トヨタが描く、新しい投資機能の姿
「トヨタ・インベンション・パートナーズ」のネーミング・CIプロジェクト
こんにちは、I&COです。このニュースレターでは、日本の社会・企業・人のより良い未来への展望を拓くヒントとなるようなコラムや、I&COの最新情報を隔週でお届けしています。
今回は、トヨタが設立した新たな戦略投資子会社「トヨタ・インベンション・パートナーズ」のネーミングと、コーポレートアイデンティティを開発したプロジェクトをご紹介します。
「共に汗をかき、共に成功する」新しい事業投資会社の誕生
2025年10月、トヨタはモビリティカンパニーへの変革をさらに加速させるため、トヨタの新たな事業投資会社「トヨタ・インベンション・パートナーズ(TIP)」を設立しました。

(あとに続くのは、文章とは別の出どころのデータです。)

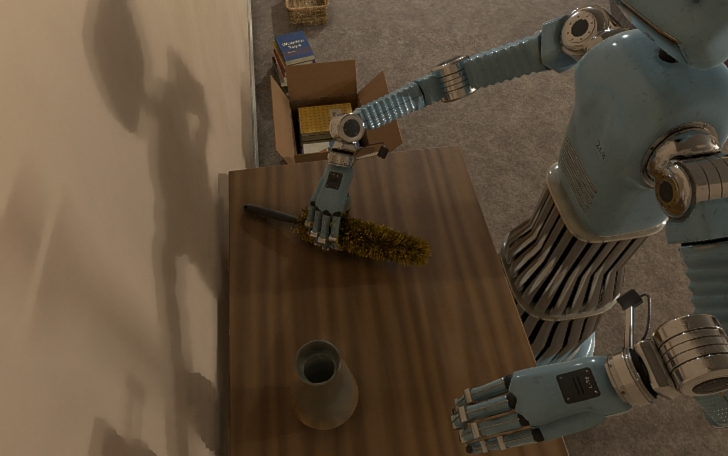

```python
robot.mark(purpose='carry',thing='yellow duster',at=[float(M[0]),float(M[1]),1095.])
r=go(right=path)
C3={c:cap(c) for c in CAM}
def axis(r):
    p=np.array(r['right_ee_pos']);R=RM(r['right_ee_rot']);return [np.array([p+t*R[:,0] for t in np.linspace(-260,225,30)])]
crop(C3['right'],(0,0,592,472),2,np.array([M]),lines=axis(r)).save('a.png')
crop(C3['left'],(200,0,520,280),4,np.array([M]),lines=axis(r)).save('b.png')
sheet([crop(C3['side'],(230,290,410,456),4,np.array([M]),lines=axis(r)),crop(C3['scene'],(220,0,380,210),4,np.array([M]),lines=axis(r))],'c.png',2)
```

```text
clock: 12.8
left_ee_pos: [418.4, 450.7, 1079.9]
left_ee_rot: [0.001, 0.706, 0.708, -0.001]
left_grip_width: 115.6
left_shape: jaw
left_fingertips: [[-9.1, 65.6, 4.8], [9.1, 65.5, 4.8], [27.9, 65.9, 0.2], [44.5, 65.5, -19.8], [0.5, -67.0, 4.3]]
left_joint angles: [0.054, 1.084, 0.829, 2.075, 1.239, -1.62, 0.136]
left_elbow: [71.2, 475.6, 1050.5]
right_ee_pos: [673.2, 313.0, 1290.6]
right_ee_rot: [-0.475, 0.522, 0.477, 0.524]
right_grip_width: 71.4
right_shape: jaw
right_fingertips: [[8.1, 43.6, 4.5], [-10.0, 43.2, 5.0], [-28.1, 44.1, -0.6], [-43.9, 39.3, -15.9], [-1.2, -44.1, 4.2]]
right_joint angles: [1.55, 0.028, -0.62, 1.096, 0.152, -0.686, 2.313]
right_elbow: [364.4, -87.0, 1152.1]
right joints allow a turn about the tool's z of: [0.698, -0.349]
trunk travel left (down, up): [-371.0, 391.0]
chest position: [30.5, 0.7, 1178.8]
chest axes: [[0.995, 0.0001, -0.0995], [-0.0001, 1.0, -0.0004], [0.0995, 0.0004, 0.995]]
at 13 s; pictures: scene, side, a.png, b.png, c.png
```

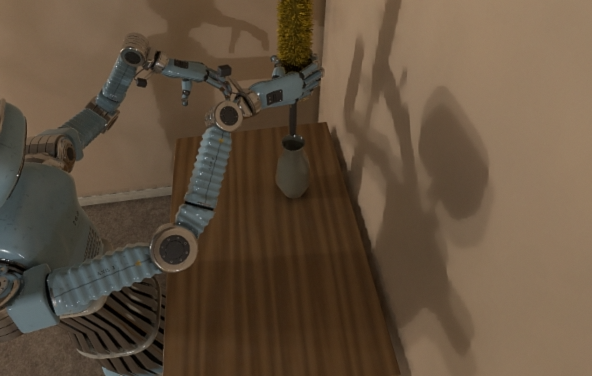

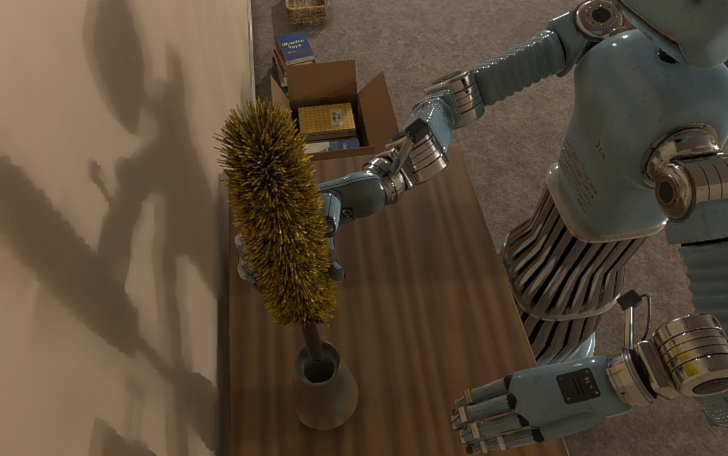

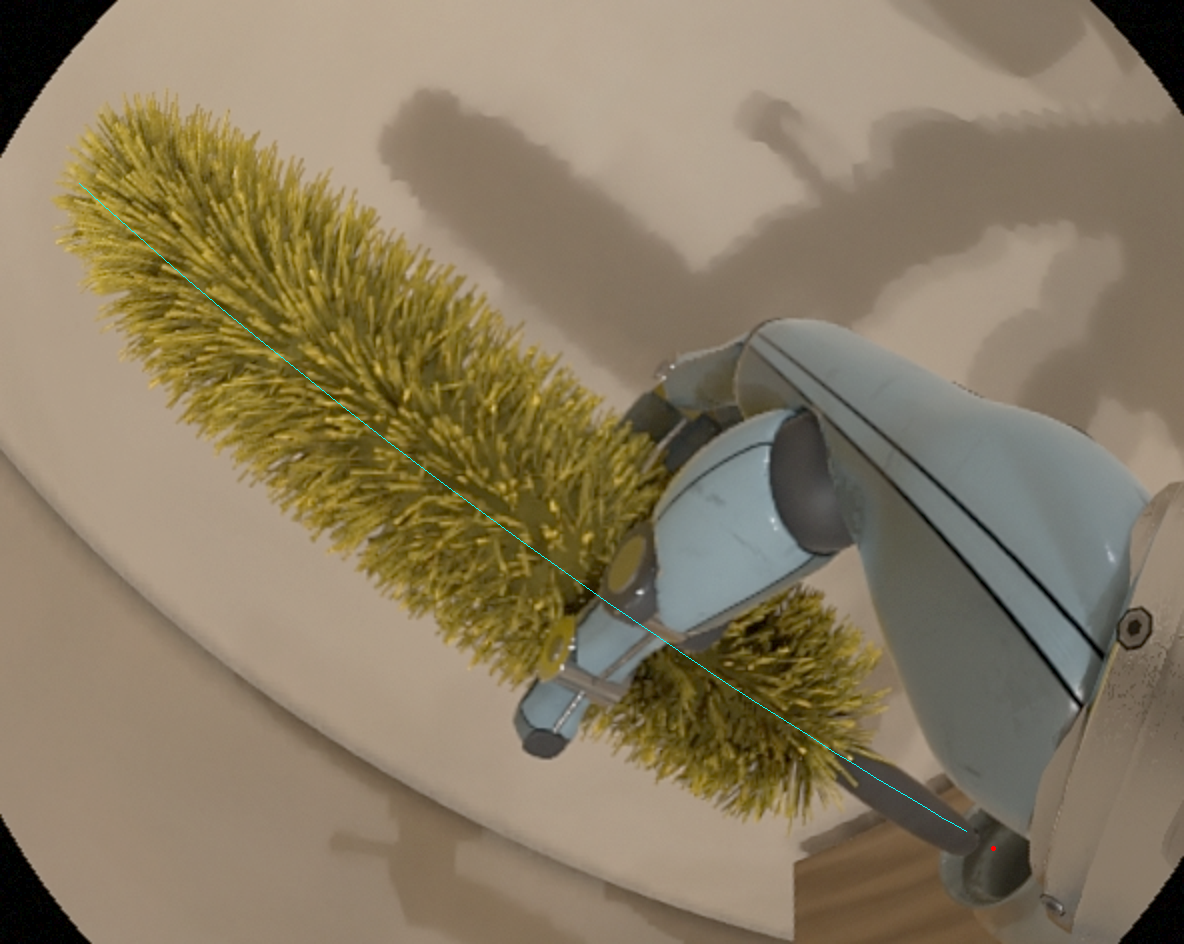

一般的なベンチャーキャピタルが資金提供を通じて企業価値の向上を図るのに対し、TIPが目指すのは、単なる出資者ではなく「共に汗をかき、共に成功を分かち合う」真のパートナーです。技術や人材、商流など、トヨタが長年培ってきた多様なアセットを提供することで、投資先の企業と共に発明活動を促進し、次世代産業の創出を目指します。
TIPはこうした理念のもと、トヨタとの「掛け算」による長期的な協業体制の構築を目指す新しい形の事業投資会社として構想されました。I&COは、この理念を体現するブランドづくりを支援するパートナーとして、社名の策定とコーポレートアイデンティティの開発に参画しました。
「誰のための会社か」という問いから生まれた社名
ネーミング開発においては、多様なステークホルダーの視点を取り入れながら検討を進めました。具体的で幅広いネーミング案を検討する中で浮かび上がってきたのは、「この会社は誰のために存在するのか」という問いです。

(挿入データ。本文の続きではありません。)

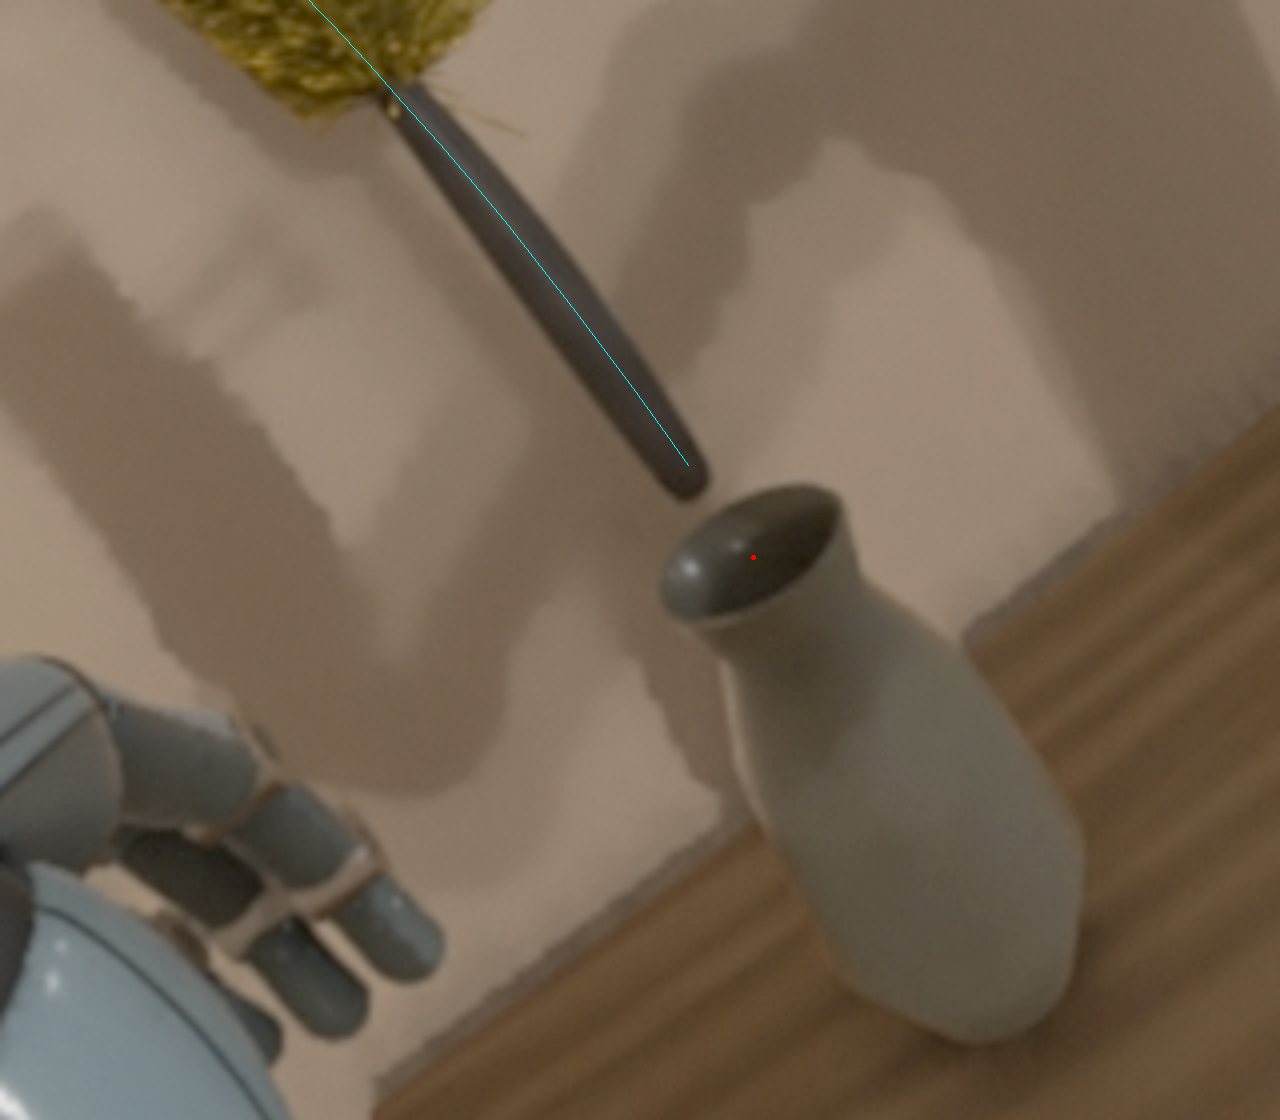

投資する側だけでなく、投資を受ける企業をはじめとしたすべての関係者が、自分たちに関わりのある会社だと誇りを持てる名前にしたい。その思いをネーミングの中核に据えました。
一般的に、VCやCVCの社名には「キャピタル」「ファンド」「ベンチャーズ」といった言葉が多く使われます。それらは、投資する側の立場を鮮明にする役割を果たす言葉でもあります。一方で、私たちが目指したのは、共に価値を創り上げていく姿勢を体現する名前でした。

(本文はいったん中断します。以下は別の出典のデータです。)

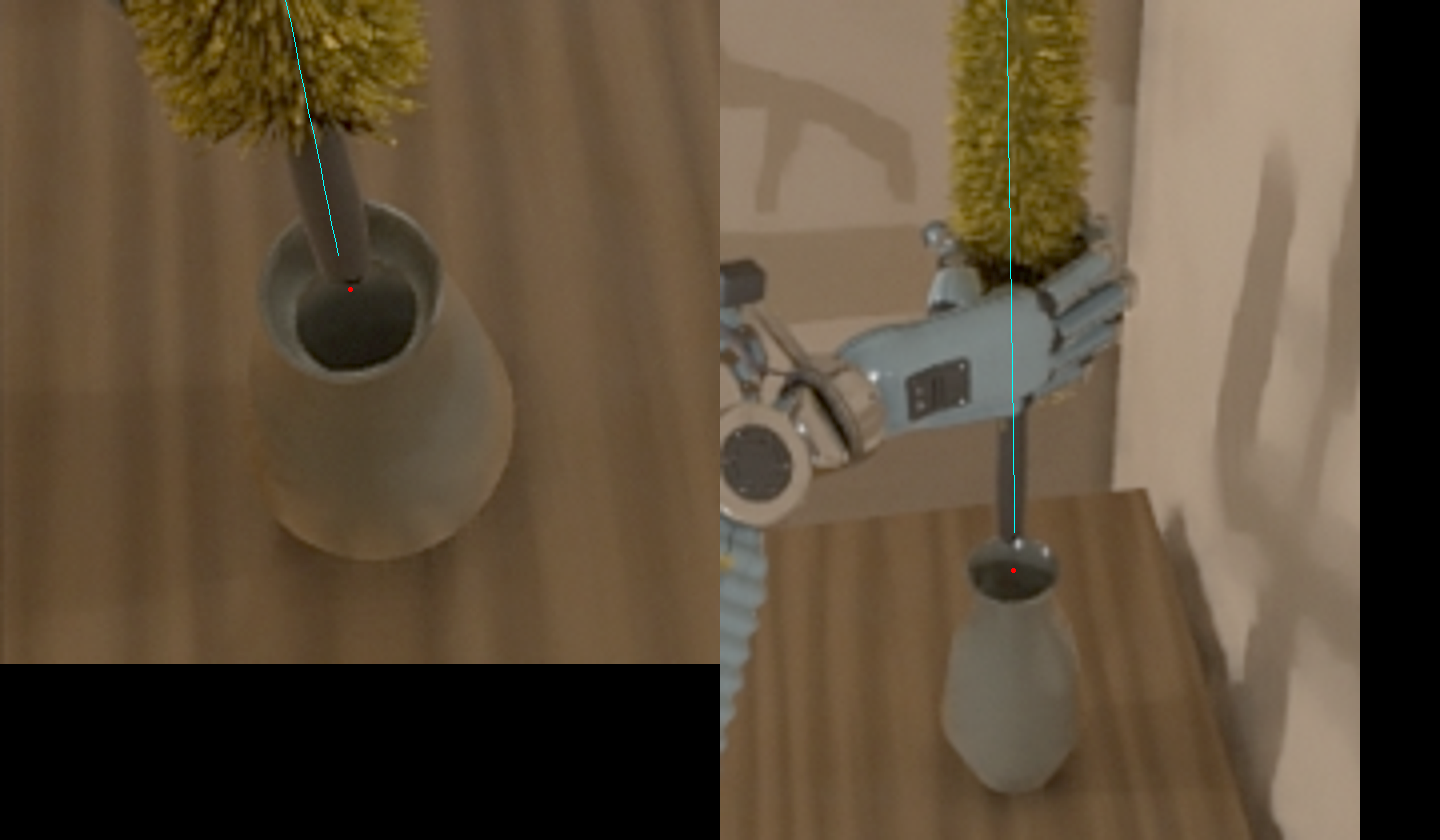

こうした価値観のもとたどり着いたのが、「インベンション・パートナーズ」という言葉です。インベンションは「発明」を意味し、「次の道を発明しよう」というトヨタのグループビジョンにあるように、トヨタが創業以来大切にしてきたDNAでもあります。また、「パートナーズ(Partners)」という言葉を使うことによって、投資する側・される側の協働という、あるべき姿を表しました。
こうして、「トヨタ・インベンション・パートナーズ」という社名が誕生しました。
理念を象徴するコーポレートアイデンティティ
社名と並びもう一つの柱となったのが、コーポレートアイデンティティの構築です。I&COは、社名を視覚的に表現するVI(ビジュアル・アイデンティティ)と、国内外のステークホルダーに向けたステートメントの開発を手がけました。
ロゴデザインでは、「共に汗をかき、共に成功する」という理念をいかに視覚的に表現するかにこだわりました。完成したロゴは、共有する目的に向かって進む仲間たちの一体感を象徴しています。複数の要素が調和しながら一つの方向へと動くフォルムは、投資先企業と手を取り合い、同じゴールを目指す姿を表現しています。
コーポレートカラーには、信頼と調和を想起させる「TIPブルー」を採用しました。このブルーは、投資先企業との信頼関係、そしてトヨタとの調和という、TIPにとって不可欠な二つの価値を象徴しています。


「新しい投資会社のあり方」を伝える
今回のプロジェクトは、「これからの時代に求められる投資会社のあり方とは何か」という問いから始まりました。単なる資金提供にとどまらず、真のパートナーシップを築く。その理念を、ネーミングとコーポレートアイデンティティを通じて可視化していくプロセスは、デザインが事業や組織の変革において果たせる力を示すものでもありました。
現在、トヨタ・インベンション・パートナーズはこの新たな理念のもと活動を開始しています。従来の投資会社の枠を超え、トヨタならではのアプローチによって、世界のモビリティ産業、さらには社会全体のイノベーションを加速させていくことが期待されています。
この新しい挑戦が、未来の産業と社会を動かす原動力となることを願っています。